楚宴川的喉结动了动,面上却是一副被吓到的表情:
“三、三个?官家小姐?”
“可不是嘛。”那兵卒叹了口气,“都是好人家的姑娘,一个比一个漂亮,死得可惨了!”
楚宴川凑了过去:“怎么个惨法?”
兵卒:“听说胸口直接划拉开了一刀,把里面的心脏取走了,你说这凶手,是不是丧心病狂?!”
楚宴川一副吃惊又被吓到的模样,连连点头:“太可怕了!太丧心病狂了!这……这还是人吗?!”

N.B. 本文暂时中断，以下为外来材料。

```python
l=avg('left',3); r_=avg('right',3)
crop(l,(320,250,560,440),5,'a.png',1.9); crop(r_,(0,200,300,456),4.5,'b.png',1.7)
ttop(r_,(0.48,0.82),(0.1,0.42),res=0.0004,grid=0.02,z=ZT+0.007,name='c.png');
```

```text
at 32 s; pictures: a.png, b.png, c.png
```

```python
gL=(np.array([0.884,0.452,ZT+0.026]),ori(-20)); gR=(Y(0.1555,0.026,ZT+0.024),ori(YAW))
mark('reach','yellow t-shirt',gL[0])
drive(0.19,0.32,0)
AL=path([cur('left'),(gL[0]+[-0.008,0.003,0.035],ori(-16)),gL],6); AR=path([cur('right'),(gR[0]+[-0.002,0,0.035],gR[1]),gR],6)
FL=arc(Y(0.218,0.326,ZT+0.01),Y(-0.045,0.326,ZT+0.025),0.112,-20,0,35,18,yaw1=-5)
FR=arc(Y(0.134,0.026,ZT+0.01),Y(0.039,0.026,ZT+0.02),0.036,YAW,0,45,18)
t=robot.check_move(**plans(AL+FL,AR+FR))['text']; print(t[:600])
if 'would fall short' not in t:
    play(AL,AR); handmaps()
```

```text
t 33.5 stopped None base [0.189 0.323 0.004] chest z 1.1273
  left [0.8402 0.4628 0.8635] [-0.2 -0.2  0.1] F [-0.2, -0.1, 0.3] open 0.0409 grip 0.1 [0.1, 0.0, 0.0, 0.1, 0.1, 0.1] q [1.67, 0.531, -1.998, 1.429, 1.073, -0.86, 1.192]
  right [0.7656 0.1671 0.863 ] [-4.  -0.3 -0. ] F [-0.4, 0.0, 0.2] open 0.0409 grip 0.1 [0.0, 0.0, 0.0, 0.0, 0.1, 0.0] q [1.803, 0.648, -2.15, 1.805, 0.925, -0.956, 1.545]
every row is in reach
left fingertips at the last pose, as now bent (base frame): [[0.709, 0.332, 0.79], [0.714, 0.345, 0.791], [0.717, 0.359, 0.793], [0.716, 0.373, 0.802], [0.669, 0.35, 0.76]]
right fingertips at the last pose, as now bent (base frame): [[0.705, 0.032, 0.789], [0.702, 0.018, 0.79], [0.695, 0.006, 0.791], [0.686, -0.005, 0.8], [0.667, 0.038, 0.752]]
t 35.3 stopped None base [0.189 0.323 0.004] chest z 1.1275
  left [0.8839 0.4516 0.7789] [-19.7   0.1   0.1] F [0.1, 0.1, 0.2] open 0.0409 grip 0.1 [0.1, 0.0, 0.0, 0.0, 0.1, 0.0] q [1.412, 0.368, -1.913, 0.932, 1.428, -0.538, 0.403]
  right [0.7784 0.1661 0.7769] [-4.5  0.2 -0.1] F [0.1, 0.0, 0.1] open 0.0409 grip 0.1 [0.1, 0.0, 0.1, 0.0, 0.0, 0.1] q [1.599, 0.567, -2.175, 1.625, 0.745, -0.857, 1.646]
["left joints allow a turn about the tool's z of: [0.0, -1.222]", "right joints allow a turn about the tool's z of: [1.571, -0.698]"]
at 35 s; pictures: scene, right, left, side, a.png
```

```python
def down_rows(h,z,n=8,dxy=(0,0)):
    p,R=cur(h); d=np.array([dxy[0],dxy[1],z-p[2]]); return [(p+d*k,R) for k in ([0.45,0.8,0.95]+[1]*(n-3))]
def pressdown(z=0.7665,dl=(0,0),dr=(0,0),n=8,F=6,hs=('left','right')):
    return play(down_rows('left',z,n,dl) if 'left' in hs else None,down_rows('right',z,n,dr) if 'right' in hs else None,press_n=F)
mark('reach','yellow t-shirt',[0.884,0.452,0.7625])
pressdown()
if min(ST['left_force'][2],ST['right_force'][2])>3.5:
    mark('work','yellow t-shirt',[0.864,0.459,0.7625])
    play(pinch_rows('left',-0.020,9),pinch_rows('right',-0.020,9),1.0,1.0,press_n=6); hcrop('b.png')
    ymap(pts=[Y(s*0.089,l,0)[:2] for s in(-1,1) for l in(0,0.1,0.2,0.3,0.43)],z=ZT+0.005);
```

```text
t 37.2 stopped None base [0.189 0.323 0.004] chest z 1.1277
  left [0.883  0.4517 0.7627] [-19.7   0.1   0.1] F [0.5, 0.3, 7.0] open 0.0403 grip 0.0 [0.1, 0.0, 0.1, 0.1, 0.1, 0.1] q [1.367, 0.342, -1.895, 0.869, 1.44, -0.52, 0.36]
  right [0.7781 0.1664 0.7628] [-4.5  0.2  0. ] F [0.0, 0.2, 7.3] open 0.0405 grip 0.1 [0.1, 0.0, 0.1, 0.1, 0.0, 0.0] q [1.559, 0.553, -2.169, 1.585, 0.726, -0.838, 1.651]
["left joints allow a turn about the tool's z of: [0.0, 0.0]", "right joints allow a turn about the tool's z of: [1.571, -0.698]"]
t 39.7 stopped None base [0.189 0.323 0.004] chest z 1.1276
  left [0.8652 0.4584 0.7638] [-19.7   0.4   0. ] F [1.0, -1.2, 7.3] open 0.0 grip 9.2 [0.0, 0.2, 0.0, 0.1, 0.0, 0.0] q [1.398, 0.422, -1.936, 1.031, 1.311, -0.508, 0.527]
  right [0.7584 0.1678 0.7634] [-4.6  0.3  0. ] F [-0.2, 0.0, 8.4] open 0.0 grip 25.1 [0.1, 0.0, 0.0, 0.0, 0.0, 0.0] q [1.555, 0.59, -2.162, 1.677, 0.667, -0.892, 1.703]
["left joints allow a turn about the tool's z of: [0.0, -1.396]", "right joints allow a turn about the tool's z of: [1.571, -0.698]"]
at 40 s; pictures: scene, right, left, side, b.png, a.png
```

那兵卒拍了拍他的肩膀:“所以啊,你们进城以后,老实做买卖,别乱跑,夜里别出门。尤其是你家那媳妇,长得怪水灵的,出门小心点。”
楚宴川的眼底有什么东西一闪而过,快得几乎看不见。
再抬眸时,依旧是那副憨厚老实的笑脸:
“多谢官爷提醒!多谢多谢!那……那我们就先进去了?”
“去吧!去吧。”
楚宴川连声道谢,转身上车,一扬鞭子。
三辆马车缓缓启动,车轮碾过青石板,发出咕噜咕噜的闷响。
夏樱看了一眼怀里抱着的老二安安,手指轻点他的额头。
“你个小调皮!知道外面有热闹看,故意的吧!”
安安眨巴眨巴眼睛,一脸无辜。
方才在空间里,这小子就跟上了发条似的,扯着嗓子鬼哭狼嚎,果果都招架不住。
眼看再嚎下去,哥哥和妹妹都要被他带起来一起嚎,那场面简直不敢想象,夏樱干脆把人抱出来了,有个孩子打掩护更好。
哪知道这小子,一到她怀里,立刻就收了声。
整张小脸上写满了:我刚才什么都没干,我是最乖的宝宝。
车帘掀开一条缝,夏樱探出半边脸,装作好奇地往外张望。
然后,她的目光扫过城墙。
扫过去,又扫回来。
停住了。
城墙上,每隔十几步就贴着一张通缉令,白纸黑字,还附上画像,盖着猩红的大印。
夏樱盯着那画像,眨了眨眼。
又眨了眨眼。
怎么……越看越眼熟?
那不是失联的楚洛尘,又是谁?!
感情,他就是引起全程戒严的那个人?!
他还杀了三个官家小姐?!
楚洛尘?
怎么可能?!
两人对视一眼。
都从对方眼中看到了同一个意思:这事儿,不对劲。
马车继续向前,混入落星城熙熙攘攘的人流里。
街上的行人不少,但一个个低着头,脚步匆匆,像是背后有什么东西在撵着似的。
偶尔有官兵列队经过,铠甲摩擦的声音在石板路上格外清晰。
他们三三两两散开,挨家挨户地搜。
马车七拐八绕,沿着月川河一路向前,终于在一家客栈门口停了下来。
落星城里有条穿城而过的河,叫月川。
月川从西来,向东入海,是这座城的血脉,也是南来北往的商船最爱的水道。
沿河而建的客栈少说有二三十家,从草棚子搭的鸡毛小店到雕梁画栋的豪门大店,高低贵贱一应俱全。
他们停的这家,叫云来客栈,中规中矩。